State of Service: VA/MA
Qualifying Service: Private / Patriotic Service / Civil Service
Located off of Ruggles Ferry Pike where Graves Road intersects
Author: Richard Martin Lewis
Alexander McMillan was born in County Derry, Ireland, August 12, 1749. He emigrated from Ireland to America in 1775 and upon landing at Boston offered himself immediately to the Service of the Colonies. Dr. J. G. M. Ramsey, the noted historian of Tennessee, says of him, "Alexander McMillan on landing at Boston in 1775 immediately joined the Army of the Rebels, starting on the hazardous expedition against Quebec (1776). This was the first service he performed in the cause of American freedom and this was before the Declaration of Independence. His last military service rendered to that glorious cause, was in the hard-fought, but most decisive battle of the Revolutionary War, ending in the defeat and death of Ferguson, and the capture of his whole Army, October 7, 1780. (King's Mountain)."
During his Revolutionary service, probably in the Quebec Expedition, Alexander McMillan had his fingers frozen while holding his gun on picket duty, so that they came off at the first joint. He refused to accept a pension, however, saying, with characteristic decision, that he "did not need it, having ample, means of his own."
Alexander McMillan left Ireland to join the McMillan relatives who had preceded him and were settled in Virginia. His service in the Quebec campaign delayed his arrival in Virginia, but only for g few years and before the close of the Revolution he did join these relatives in Augusta County (Washington County) Virginia, and there married his first cousin, Margaret McMillan, in 1778.
Alexander and Margaret McMillan moved to Tennessee soon after their marriage and he was probably settled in the eastern part of the state (which was then a part of North Carolina), shortly after the Battle of King's Mountain, in which he was a participant, but his name is given as one of the soldiers in that battle from Washington County, Virginia.
Alexander McMillan, not content with an excellent record in the Revolution, volunteered again and fought with General Jackson in 1812 at New Orleans, though he was already past military age, being then sixty-three years old. His descendants, therefore, are eligible to the Society of 1812, as well as the Societies of the Revolution. Returning to his home in East Tennessee he lived quietly upon his home place, near McMillan's Station on west side of Tennessee River where the Holston and French Board meet, and there died in 1837. His grave is at the Philip Sherrod farm, top of hill on east side of the two rivers near Strawberry Plains, near the Old Caledonia church, and is marked with his name and age. His wife predeceased him by a year and is buried beside him.
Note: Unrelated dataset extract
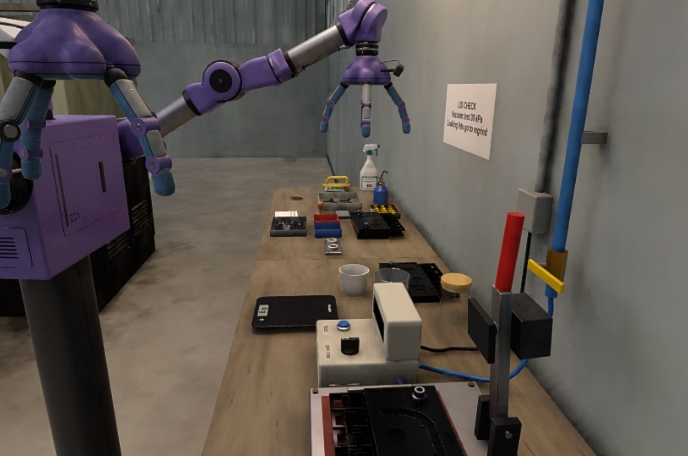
In his will he left a half bushel of coined silver to each of his children, except James and John, cutting them off with the proverbial shilling—one dollar each.
Margaret McMillan, who married her first cousin, Alexander McMillan, in Augusta County, Virginia, in 1778, was born April 2, 1762. She was the daughter of William McMillan, brother to Alexander's father, and his wife, Mary Leeper McMillan.